Overwhelmed with trying to keep up with the different AI models you can use to make content? A startup called Krea is looking to solve this problem specifically for designers and other visual creatives, and it has now raised $83 million for its platform, which it believes will make working with generative AI a lot smoother.
San Francisco-based Krea says its “unified” platform provides tooling from multiple models, along with a custom interface aimed at making queries and subsequent edits sent to those models significantly easier and more customizable. Its user base includes creators at Perplexity AI, Loop Earplugs, Pixar, LEGO, and Samsung.
Krea’s funding is being announced for the first time today, and the $83 million is actually coming in a few tranches: the latest, a Series B, totals $47 million. That was preceded by a preseed/seed and Series A of $3 million and $33 million, respectively. TechCrunch has learned from sources close to the deal that the startup is currently valued at $500 million post-money.
Bain Capital Ventures is leading the latest round. Other major investors in the startup include Andreessen Horowitz and Abstract Ventures.
From creatives to AI creators
Krea is the brainchild of Victor Perez (CEO) and Diego Rodriguez (CTO), who met when they were still students in Barcelona a decade ago. Both consider themselves creatives and creators — Perez in music playing and production, and Rodriguez in art — but they have always been interested in technical subjects, too.
“I liked physics and maths and problems that challenged my mind,” Perez said, recalling his student days.
The degree that introduced them to each other was engineering for audio-visual systems. They quickly became friends, and Perez credits Rodriguez with sparking his own interest in AI.
That was back in 2015, several years before the generative AI boom, but it was a formative moment for artificial intelligence. That was when OpenAI was founded, and startups making early efforts around AI-created content were getting attention.
After their undergraduate degrees, the two became AI researchers. Rodriguez eventually applied to go back to graduate school and won a fellowship from the King of Spain to attend Cornell. Perez followed, got the same fellowship and showed up a semester later.
But as it turned out, Perez ended up staying at Cornell for the grand total of one day.
Why? Leading up to the move, he was already thinking up what would become an early version of Krea. Excited, he landed in New York and approached Rodriguez with his idea immediately. Rodriguez jumped in with both feet, and the two dropped out to build their startup — King of Spain and his fellowship be damned.
Leapfrogging the leapfrogs
The gap in the market that Krea is addressing is a big one at the moment. Put simply, the world has quickly been inundated with genAI tools, and this presents several problems for the average designer when it comes to visual models.
Designers are not prompt engineers and do not want to be bogged down in the technical process of verbal AI interrogation. Designers are by and large not interested in keeping up with the latest model updates and figuring out which model is more (or less) effective for what they’re trying to do.

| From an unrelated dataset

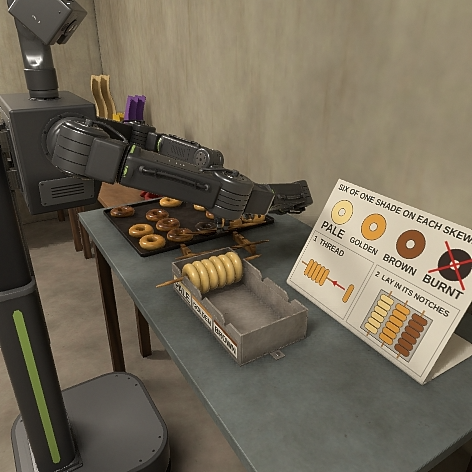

“Each model is being leapfrogged very quickly by another one,” Aaref Hilaly, a partner at Bain Capital Ventures, said in an interview. “If you’re a creator and want to use these models […] having a layer like Krea on top of all of them makes sense and that provides value to the creator. They are getting the latest models with a great user experience.”
Creators, Krea’s founders argue, work best when they have software that understands their sensibilities. Designers are creative, and they will gravitate to software that helps them with their process.
“A lot of companies are focused on replacing creative workflows,” Perez said. “But we believe that creativity is not going to be automated. We are building tools for people to be more creative, to be able to focus more on ideas, and to be able to use this new creative medium.”
Krea’s platform is ostensibly set up to that end. Users start by inputting an idea for an image they would like to create. That idea is then processed by Krea, which selects the models that it believes could give users the best outcome based on the request. That might be one model or more than one. Users can then edit and tailor the resulting selections to refine them further.
The “one-stop shop” idea is not exactly original: Poe from Quora is approaching the same idea for text-based generative AI responses, for example. Krea’s ability to modify the images, however, is a unique feature that it believes is what helps keep the creator’s vision and talent in the mix.
“Why isn’t it possible to go on an [AI-generated] image, and click and drag and drop something in or take something out?” asked Rodriguez. “That’s how a painter would work.”
The company’s tools cover still images and videos, and it is working on expanding its platform to support tools for audio and music generation as well, Perez said. The funding will also be used, the company says, to build more enterprise features — so far, the product has been geared to serve individuals and small teams.
“Krea extends human creativity with a product that gives users full control without sacrificing power or craft,” Anish Acharya, a general partner at Andreessen Horowitz, said in a statement to TechCrunch. “They’ve built a platform that moves at the speed of the best AI research, but feels intuitive from day one. That combination is incredibly rare, and it’s why we’re so excited about what’s ahead.”